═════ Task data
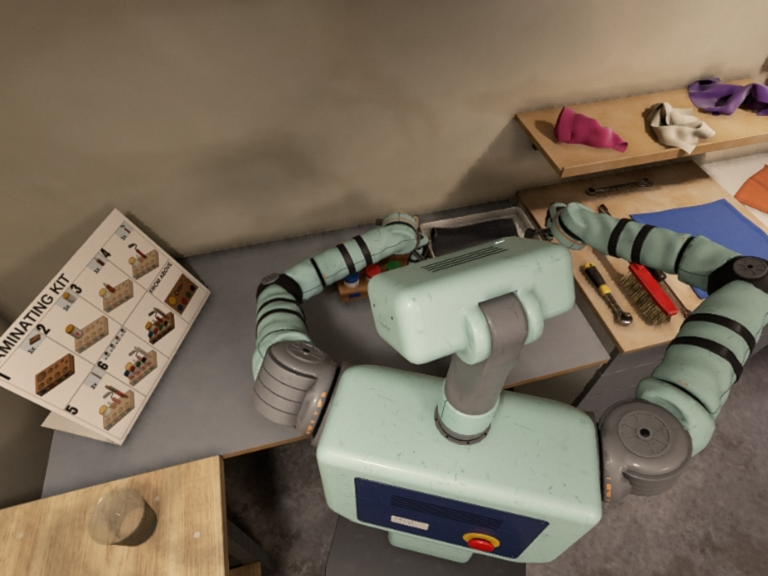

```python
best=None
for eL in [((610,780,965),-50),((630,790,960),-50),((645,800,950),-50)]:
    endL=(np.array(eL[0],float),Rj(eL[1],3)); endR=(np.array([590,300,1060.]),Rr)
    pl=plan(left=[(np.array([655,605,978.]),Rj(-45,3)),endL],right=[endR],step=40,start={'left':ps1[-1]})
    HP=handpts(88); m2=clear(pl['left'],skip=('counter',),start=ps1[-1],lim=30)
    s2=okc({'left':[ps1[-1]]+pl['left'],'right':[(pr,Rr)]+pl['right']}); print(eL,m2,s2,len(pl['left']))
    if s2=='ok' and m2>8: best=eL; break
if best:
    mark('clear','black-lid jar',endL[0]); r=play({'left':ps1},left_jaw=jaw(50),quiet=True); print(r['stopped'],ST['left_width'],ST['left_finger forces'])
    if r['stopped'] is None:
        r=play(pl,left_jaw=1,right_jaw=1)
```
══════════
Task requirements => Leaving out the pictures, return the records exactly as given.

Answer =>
```python
best=None
for eL in [((610,780,965),-50),((630,790,960),-50),((645,800,950),-50)]:
    endL=(np.array(eL[0],float),Rj(eL[1],3)); endR=(np.array([590,300,1060.]),Rr)
    pl=plan(left=[(np.array([655,605,978.]),Rj(-45,3)),endL],right=[endR],step=40,start={'left':ps1[-1]})
    HP=handpts(88); m2=clear(pl['left'],skip=('counter',),start=ps1[-1],lim=30)
    s2=okc({'left':[ps1[-1]]+pl['left'],'right':[(pr,Rr)]+pl['right']}); print(eL,m2,s2,len(pl['left']))
    if s2=='ok' and m2>8: best=eL; break
if best:
    mark('clear','black-lid jar',endL[0]); r=play({'left':ps1},left_jaw=jaw(50),quiet=True); print(r['stopped'],ST['left_width'],ST['left_finger forces'])
    if r['stopped'] is None:
        r=play(pl,left_jaw=1,right_jaw=1)
```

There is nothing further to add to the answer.